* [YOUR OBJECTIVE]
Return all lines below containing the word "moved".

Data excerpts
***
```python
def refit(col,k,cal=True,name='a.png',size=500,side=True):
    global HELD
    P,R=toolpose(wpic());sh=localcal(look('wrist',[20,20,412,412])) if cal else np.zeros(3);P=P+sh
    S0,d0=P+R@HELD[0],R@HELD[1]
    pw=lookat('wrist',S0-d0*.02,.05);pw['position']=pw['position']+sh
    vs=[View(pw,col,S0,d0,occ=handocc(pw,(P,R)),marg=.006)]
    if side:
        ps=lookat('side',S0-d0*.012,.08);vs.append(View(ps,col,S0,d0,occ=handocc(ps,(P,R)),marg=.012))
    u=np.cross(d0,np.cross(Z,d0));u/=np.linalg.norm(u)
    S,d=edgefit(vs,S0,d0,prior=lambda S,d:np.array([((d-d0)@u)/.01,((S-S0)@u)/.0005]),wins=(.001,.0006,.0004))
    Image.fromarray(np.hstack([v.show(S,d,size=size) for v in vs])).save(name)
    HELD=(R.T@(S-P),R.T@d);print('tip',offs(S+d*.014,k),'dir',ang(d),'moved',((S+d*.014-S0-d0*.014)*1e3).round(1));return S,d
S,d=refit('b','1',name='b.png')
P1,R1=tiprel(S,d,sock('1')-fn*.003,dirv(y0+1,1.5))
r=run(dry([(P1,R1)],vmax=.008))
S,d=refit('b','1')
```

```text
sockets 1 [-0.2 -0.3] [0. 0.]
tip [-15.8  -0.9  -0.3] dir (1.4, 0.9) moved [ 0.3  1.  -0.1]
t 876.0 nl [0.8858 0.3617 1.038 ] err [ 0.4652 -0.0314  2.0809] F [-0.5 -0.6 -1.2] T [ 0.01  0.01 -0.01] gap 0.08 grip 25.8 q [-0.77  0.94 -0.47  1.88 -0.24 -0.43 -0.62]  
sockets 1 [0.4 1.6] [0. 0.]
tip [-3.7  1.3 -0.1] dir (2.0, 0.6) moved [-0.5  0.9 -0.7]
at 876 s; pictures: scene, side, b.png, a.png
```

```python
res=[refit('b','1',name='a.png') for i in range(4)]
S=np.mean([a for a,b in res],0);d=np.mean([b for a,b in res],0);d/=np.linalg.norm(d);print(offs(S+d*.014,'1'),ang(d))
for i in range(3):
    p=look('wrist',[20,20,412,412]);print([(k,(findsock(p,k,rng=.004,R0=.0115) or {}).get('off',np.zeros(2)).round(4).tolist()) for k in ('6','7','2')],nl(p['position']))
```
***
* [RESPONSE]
    HELD=(R.T@(S-P),R.T@d);print('tip',offs(S+d*.014,k),'dir',ang(d),'moved',((S+d*.014-S0-d0*.014)*1e3).round(1));return S,d
tip [-15.8  -0.9  -0.3] dir (1.4, 0.9) moved [ 0.3  1.  -0.1]
tip [-3.7  1.3 -0.1] dir (2.0, 0.6) moved [-0.5  0.9 -0.7]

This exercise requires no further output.